LynAlden on Nostr: I've had a similar outcome as mandrik, but with a somewhat different context. It's ...

I've had a similar outcome as mandrik, but with a somewhat different context. It's something I still think about a lot.

When I was an engineer/manager, I worked in person, and had a great social group there. After I left it, I became inherently remote-work based in my home office, which has a lot of advantages but also some social isolation-related challenges.

I then gradually drifted away from work-friends I knew for a decade. Between work and family, we just gradually could barely find time for a group lunch anymore. Actually it was more on their side than mine; they have longer commutes, children, etc.

And my US family is small and dispersed around the country. So aside from my husband, a lot of my social interaction is online and at events within the past few post-covid years. The big exception is the part of the year I spend in Egypt, where I am surrounded by in-person family and friends every day, but have less overall productivity (bad internet for starters, problematic time zone, plus it's also vacation time and social time).

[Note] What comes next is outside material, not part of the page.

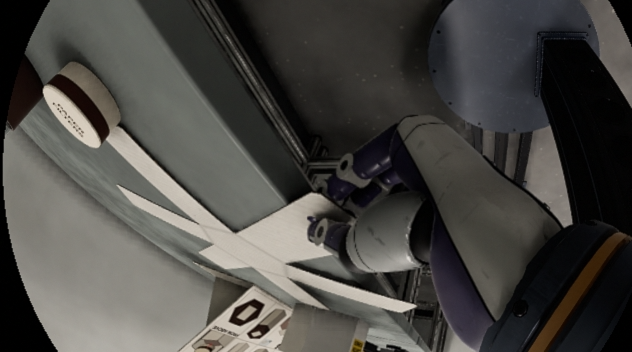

And the most notable part of each year is when I come back to the US first to take care of things here, and my husband is still in Egypt for another month to finish taking care of things there, where I risk turning into a solo cat lady.

So that makes me really focus on genuine internet dynamics, treating people online similarly to how I treat them in real life, building real connections there, going to events to meet my "tribe" despite the travel hassle, etc.

It also has prioritized having children to me recently. I've been focusing on work, focusing on elder care, etc. Due to my starting point, I have been in the position of having to support a parent and then in-laws since my 20s, while also being a workaholic to reach the positions I've gotten to. For years I was simply too busy for anything else, but increasingly the next generation is an element of life I think about a lot.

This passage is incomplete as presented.